Investing in commercial property can result in huge profits, which is why many real estate investors prefer it to residential real estate investing. That said, commercial real estate investing usually costs a lot more and carries a bigger risk than many other investment strategies. Before you jump in with both feet, you must understand the pros and cons of this type of investing and the steps involved in the process. 

1. Build a Strong Team of Experts

Investing in commercial real estate can be complicated. You must surround yourself with a team of experts who know the ins and outs of this type of investment opportunity. From commercial realtors to commercial property managers, you’ll need the right people by your side if you want your investment to have the best chances for success. 

2. Know Your Investment Options

Commercial real estate encompasses a wide range of property types. Each one has specific pros and cons that make it perfect or not-so-ideal for you. Commercial properties include:

  • Office buildings
  • Apartment buildings
  • Malls and other retail properties
  • Warehouses
  • Industrial buildings 
  • Multi-use buildings

The takeaway here is that commercial real estate is used for business purposes. 

3. Financing

Before you begin searching for the perfect commercial property to buy, it’s best to secure financing first. This lets you know how much you can afford and under what terms you’ll be expected to repay the loan. It’s often more difficult securing financing for commercial property than residential property, so be prepared to have your business credit score and your personal credit score checked as part of the process. 

To ensure things go smoothly, you should check your credit scores before applying for financing. This allows you to fix any discrepancies and address any outstanding debt you may have forgotten about. 

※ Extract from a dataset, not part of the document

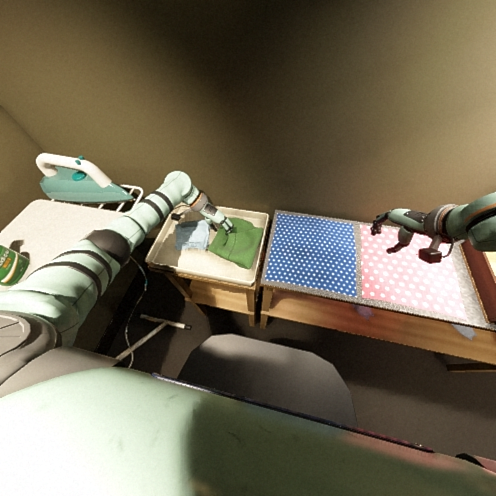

4. Finding the Right Commercial Property

Now that you’ve partnered with the right experts, decided on the type of property you want to invest in, and figured out financing, it’s time to begin searching for the perfect commercial property to add to your portfolio. 

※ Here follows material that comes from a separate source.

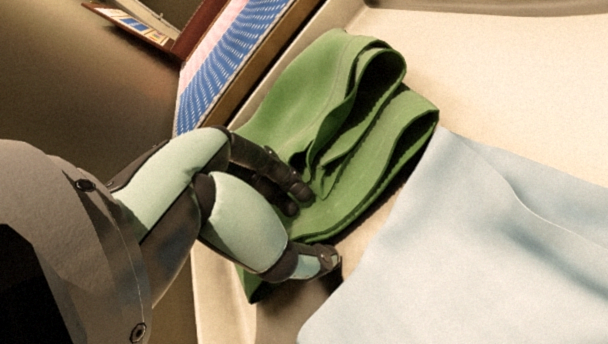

Your commercial realtor will help locate properties for you to choose from, but don’t be swayed by a good deal if it doesn’t fit your needs. For instance, don’t decide to buy a serviced office building because it looks good on paper if you’ve decided that you want to add an apartment building to your portfolio. 

5. Do Your Due Diligence

You can never have too much information about the property you want to buy. Your realtor can help you with this part, but don’t get lazy – do your due diligence and research the property before making an offer. 

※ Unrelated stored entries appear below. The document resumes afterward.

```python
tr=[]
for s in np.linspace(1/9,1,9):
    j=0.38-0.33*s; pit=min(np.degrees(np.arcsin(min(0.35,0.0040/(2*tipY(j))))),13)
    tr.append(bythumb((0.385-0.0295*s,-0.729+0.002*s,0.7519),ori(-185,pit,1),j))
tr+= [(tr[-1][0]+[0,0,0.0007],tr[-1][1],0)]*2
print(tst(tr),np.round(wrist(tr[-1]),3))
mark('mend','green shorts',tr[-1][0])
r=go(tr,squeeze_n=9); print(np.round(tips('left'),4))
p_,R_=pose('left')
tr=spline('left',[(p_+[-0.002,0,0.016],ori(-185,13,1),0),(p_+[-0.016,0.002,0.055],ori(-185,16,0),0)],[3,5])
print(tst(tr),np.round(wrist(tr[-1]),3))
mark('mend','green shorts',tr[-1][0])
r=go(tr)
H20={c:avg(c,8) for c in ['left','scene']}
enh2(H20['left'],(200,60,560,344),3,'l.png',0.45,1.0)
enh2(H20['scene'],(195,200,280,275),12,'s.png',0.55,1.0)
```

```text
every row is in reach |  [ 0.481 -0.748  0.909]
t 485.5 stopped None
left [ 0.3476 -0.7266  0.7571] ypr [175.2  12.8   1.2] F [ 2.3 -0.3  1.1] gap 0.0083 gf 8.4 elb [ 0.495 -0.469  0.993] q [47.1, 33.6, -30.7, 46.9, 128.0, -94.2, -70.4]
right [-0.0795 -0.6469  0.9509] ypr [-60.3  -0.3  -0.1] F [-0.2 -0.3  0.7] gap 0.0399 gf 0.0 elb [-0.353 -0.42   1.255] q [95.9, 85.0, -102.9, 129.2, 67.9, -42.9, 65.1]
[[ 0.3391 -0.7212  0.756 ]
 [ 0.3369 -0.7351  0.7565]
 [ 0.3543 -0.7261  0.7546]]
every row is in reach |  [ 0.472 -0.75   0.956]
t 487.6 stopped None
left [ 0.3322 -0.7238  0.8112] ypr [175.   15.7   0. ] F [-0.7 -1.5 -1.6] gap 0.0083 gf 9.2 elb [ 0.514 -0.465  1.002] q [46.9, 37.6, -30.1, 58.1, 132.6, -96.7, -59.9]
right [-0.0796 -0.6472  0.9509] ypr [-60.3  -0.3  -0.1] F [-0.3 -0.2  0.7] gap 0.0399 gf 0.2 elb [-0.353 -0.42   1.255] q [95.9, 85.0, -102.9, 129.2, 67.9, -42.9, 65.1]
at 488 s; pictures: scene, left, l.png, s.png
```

Be sure to ask any questions you may have, including ones concerning the building’s prior uses, zoning laws, and how much rent the previous owner garnered. No question is a silly one as a bad investment in commercial property could be far more devastating than one in the residential market. 

6. Make an Offer

If all looks good, it’s time to make an offer. Your realtor can help you fill out the paperwork but be prepared to pay what’s called earnest money upfront. Earnest money is a guarantee of sorts that says you’re serious about buying the property. After you make an offer and the seller agrees, the process continues with inspections and more paperwork, ultimately culminating in the closing.

Many a millionaire has been made thanks to commercial real estate investing. However, it’s not for the faint of heart since its higher profits come with higher risk. To help your commercial investment be as successful as possible, follow the steps outlined above.